I looked around to see any students, but the place was abandoned. I only ran into the head IT person would was happily reconfiguring the network. Running had changed far less than technology the last 25 years. We did not have to worry about who was friends on Facebook, about personal mifi devices to host game parties, or the proper use of Twitter.

Everyone had gone to Thatcher for sports day. It was the big football game, which again is a change since I left. Later that weekend I would learn that Cate has an active Gay and Lesbian society which made me feel that they were emphasizing far more two way playing than when I was there. I have no idea how that would have changed the social status if that existed when we were there: since coming out, Dan Emmett remains one of the coolest kids in the class and Pesco as one of the people who entered a computer contest with me remains one of the nerds. But I do know how much that would have meant for them and I could not be happier for its existence.

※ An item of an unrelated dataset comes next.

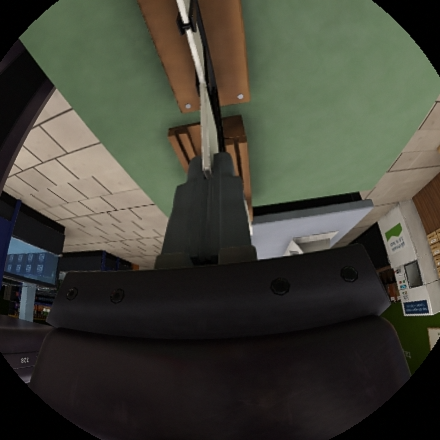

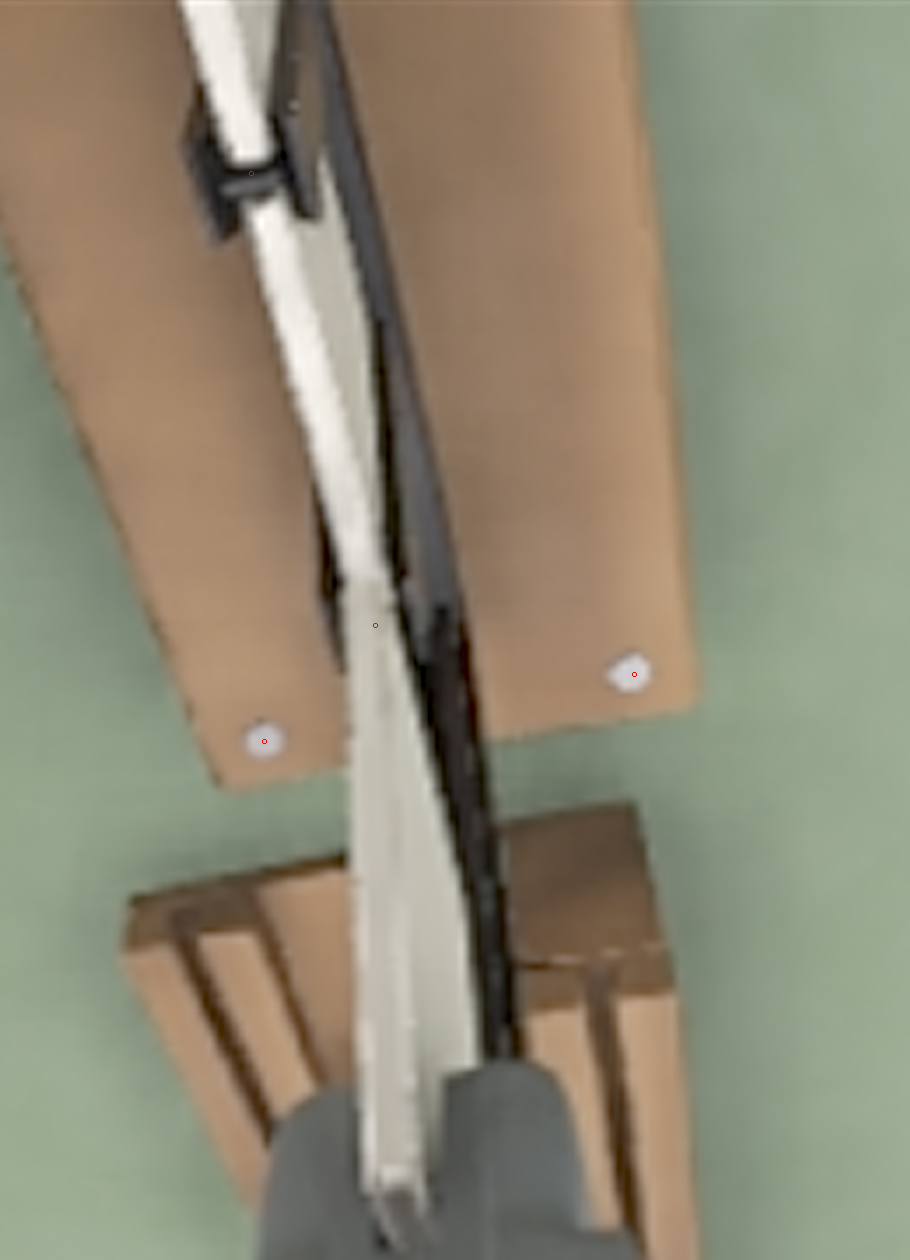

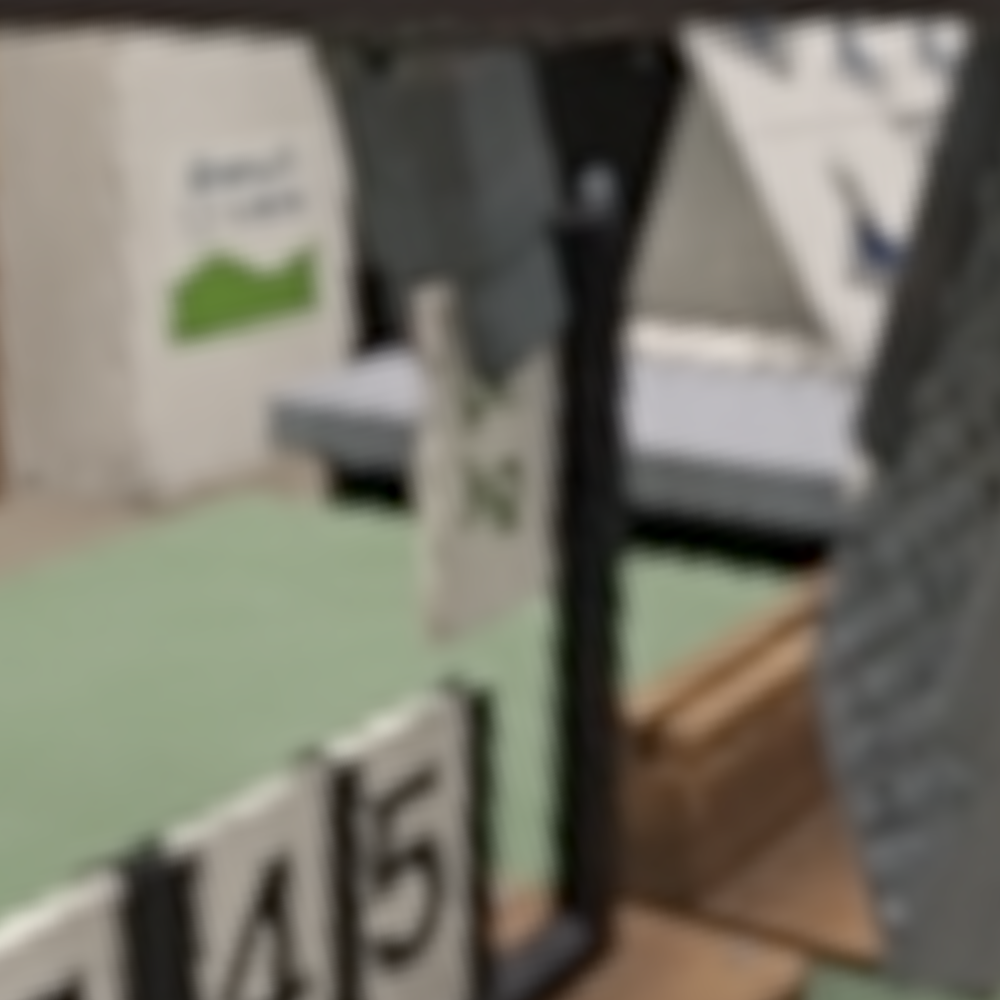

Football for me is more of an issue if only that means less runners. I wish there will always be a few awkward but hardy folks who run around Gobernador Canyon Road - kids who dream about hills and spikes and who ponder whether they should have stopped running to spend more time with Diana Froley instead of being alone.

Football I am sure is great for the current legends who play it and for the crowds who cheer its gladiator nature. But I have to wonder if any of the current football team is going to come back in 25 years and explain to someone on a bus about how he is going to take that field once again even if he is upset that they moved the barns.